In the 2000s, meanwhile, the developers of the saga’s video games would seize on the magic potion as the most straightforward of temporary power-ups (available, naturally, only to Asterix), while the VFX artists of the live-action films would conjure the most unsettling acts of violence inflicted on the face of a French actor since Un Chien Andalou (Luis Buñuel, 1929). In 2014, Asterix would receive his first fully digital animated body on the big screen in The Mansions of the Gods. Here the drink has an electric effect – we are on computers, after all. We watch a charge spread through him, tracing his nervous system. Sparks scatter through the air, announcing mastery of particle effects (Fig. 4). Asterix, of course, knows nothing of any of this: for him, “electric” is just a name for Goths.
The one constant visual choice among European animation artists has been not showing us what would have happened to Obelix had he drunk the potion. Some things are better kept secret. In the finale of The Mansions of the Gods, he is allowed just a single drop. The camera pulls back to an extreme wide shot: we no longer see Obelix, but we hear a demonic roar and watch buildings crumble. What has always remained visible, though, is the hand stirring the cauldron. Perhaps, with the wisdom of a druid who sees beyond the boundaries of the screen, Getafix has made the powers of his animators his own. At its most potent, his potion animates the Gauls: it fills their bodies with the will to fight, but also with movement, spectacle, expression. Tracing its effects across sixty years of adaptations reveals, each time, something of the druid-animator who crafted it. Getafix’s cauldron, it turns out, might always have been an inkpot.

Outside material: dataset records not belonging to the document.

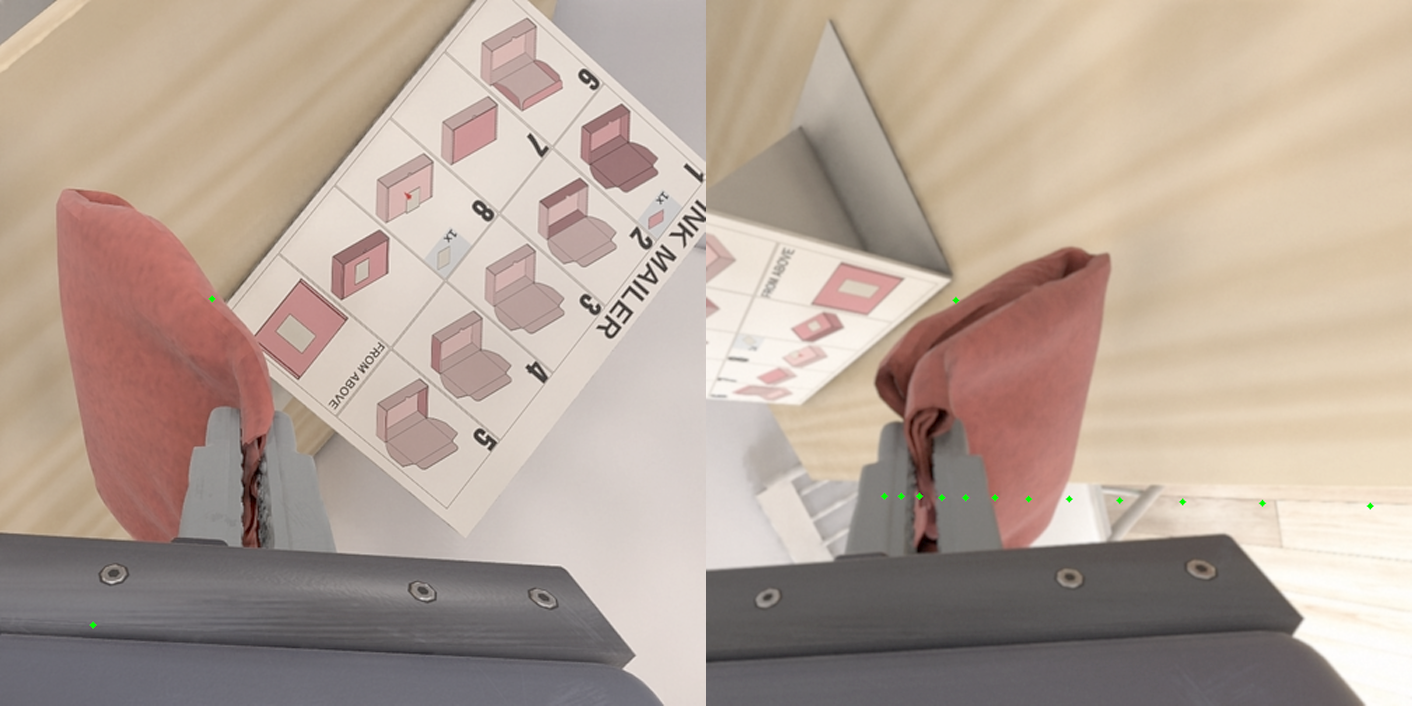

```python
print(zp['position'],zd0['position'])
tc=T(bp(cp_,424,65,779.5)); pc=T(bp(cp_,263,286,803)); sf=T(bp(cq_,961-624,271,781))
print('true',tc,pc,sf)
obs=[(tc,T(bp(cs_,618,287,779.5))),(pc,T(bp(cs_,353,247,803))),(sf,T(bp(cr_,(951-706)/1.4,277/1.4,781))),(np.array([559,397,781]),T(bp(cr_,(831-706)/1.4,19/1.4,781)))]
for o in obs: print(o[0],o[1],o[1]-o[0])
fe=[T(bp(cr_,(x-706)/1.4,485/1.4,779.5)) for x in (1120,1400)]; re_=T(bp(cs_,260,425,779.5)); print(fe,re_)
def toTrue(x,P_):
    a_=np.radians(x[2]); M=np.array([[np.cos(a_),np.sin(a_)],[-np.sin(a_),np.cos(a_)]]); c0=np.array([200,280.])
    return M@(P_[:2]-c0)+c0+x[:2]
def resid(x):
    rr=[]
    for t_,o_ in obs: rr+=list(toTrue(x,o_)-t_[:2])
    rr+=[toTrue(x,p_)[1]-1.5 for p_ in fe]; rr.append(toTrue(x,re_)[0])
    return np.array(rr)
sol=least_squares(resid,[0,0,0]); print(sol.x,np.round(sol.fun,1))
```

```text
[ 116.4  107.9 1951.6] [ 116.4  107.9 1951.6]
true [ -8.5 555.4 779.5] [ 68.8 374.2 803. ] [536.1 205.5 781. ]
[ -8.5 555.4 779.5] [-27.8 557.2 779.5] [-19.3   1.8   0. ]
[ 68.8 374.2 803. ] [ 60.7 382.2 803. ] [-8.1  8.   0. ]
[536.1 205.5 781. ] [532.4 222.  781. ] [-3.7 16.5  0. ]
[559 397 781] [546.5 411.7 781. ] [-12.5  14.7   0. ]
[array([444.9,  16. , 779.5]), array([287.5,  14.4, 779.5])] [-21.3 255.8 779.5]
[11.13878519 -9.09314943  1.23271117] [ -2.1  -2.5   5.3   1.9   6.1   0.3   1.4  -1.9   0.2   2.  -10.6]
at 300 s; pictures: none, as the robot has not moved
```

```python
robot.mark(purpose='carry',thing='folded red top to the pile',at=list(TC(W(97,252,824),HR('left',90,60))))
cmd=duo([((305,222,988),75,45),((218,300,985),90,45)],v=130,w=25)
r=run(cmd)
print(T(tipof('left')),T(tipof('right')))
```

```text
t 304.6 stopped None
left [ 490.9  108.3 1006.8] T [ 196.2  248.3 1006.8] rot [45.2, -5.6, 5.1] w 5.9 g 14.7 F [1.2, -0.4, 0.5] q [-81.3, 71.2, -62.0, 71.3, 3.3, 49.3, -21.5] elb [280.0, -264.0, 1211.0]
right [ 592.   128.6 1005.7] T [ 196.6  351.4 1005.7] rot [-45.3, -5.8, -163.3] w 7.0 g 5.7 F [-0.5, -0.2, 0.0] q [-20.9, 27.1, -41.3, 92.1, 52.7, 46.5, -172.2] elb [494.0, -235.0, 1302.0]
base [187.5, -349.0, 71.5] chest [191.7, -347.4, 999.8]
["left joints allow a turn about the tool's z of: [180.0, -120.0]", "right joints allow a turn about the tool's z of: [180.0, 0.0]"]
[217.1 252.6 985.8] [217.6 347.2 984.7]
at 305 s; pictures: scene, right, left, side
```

**Article published: April 24, 2026**
Biography
Federico Cadalanu is a PhD student at the University of Bologna, where he is conducting a research project on the European animation industry. He is currently a visiting researcher at Liverpool Hope University and King’s College London. He is a programmer for the human rights film festival Movies that Matter in the Netherlands, and has served as editorial coordinator for the Mercato Internazionale Audiovisivo (MIA). He has written about the audiovisual industry and culture for The Hollywood Reporter Roma.